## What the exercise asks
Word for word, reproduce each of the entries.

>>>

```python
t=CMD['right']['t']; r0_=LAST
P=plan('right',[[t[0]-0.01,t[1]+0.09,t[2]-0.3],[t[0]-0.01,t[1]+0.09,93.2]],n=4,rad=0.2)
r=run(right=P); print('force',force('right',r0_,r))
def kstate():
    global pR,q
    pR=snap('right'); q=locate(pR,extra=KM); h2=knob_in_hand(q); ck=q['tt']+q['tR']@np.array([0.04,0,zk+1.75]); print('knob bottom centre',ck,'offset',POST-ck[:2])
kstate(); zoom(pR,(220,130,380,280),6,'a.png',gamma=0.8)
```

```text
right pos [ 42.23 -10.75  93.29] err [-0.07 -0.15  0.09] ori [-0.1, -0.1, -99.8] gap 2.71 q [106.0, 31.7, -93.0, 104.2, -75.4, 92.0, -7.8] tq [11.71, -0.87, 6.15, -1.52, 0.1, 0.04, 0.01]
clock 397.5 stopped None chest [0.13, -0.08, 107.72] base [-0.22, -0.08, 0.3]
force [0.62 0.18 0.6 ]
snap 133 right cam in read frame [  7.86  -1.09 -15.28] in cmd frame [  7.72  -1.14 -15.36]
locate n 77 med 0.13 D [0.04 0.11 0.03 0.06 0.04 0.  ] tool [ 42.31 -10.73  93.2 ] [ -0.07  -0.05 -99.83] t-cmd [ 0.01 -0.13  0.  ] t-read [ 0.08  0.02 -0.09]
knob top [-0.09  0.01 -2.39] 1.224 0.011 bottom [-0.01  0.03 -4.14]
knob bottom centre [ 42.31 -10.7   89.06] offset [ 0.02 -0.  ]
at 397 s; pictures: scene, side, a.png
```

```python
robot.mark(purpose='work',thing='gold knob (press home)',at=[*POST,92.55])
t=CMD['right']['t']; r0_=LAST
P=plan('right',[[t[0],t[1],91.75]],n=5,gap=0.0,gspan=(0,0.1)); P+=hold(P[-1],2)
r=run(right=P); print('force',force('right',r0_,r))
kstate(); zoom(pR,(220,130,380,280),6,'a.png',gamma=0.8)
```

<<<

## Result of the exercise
```python
t=CMD['right']['t']; r0_=LAST
P=plan('right',[[t[0]-0.01,t[1]+0.09,t[2]-0.3],[t[0]-0.01,t[1]+0.09,93.2]],n=4,rad=0.2)
r=run(right=P); print('force',force('right',r0_,r))
def kstate():
    global pR,q
    pR=snap('right'); q=locate(pR,extra=KM); h2=knob_in_hand(q); ck=q['tt']+q['tR']@np.array([0.04,0,zk+1.75]); print('knob bottom centre',ck,'offset',POST-ck[:2])
kstate(); zoom(pR,(220,130,380,280),6,'a.png',gamma=0.8)
```

```text
right pos [ 42.23 -10.75  93.29] err [-0.07 -0.15  0.09] ori [-0.1, -0.1, -99.8] gap 2.71 q [106.0, 31.7, -93.0, 104.2, -75.4, 92.0, -7.8] tq [11.71, -0.87, 6.15, -1.52, 0.1, 0.04, 0.01]
clock 397.5 stopped None chest [0.13, -0.08, 107.72] base [-0.22, -0.08, 0.3]
force [0.62 0.18 0.6 ]
snap 133 right cam in read frame [  7.86  -1.09 -15.28] in cmd frame [  7.72  -1.14 -15.36]
locate n 77 med 0.13 D [0.04 0.11 0.03 0.06 0.04 0.  ] tool [ 42.31 -10.73  93.2 ] [ -0.07  -0.05 -99.83] t-cmd [ 0.01 -0.13  0.  ] t-read [ 0.08  0.02 -0.09]
knob top [-0.09  0.01 -2.39] 1.224 0.011 bottom [-0.01  0.03 -4.14]
knob bottom centre [ 42.31 -10.7   89.06] offset [ 0.02 -0.  ]
at 397 s; pictures: scene, side, a.png
```

```python
robot.mark(purpose='work',thing='gold knob (press home)',at=[*POST,92.55])
t=CMD['right']['t']; r0_=LAST
P=plan('right',[[t[0],t[1],91.75]],n=5,gap=0.0,gspan=(0,0.1)); P+=hold(P[-1],2)
r=run(right=P); print('force',force('right',r0_,r))
kstate(); zoom(pR,(220,130,380,280),6,'a.png',gamma=0.8)
```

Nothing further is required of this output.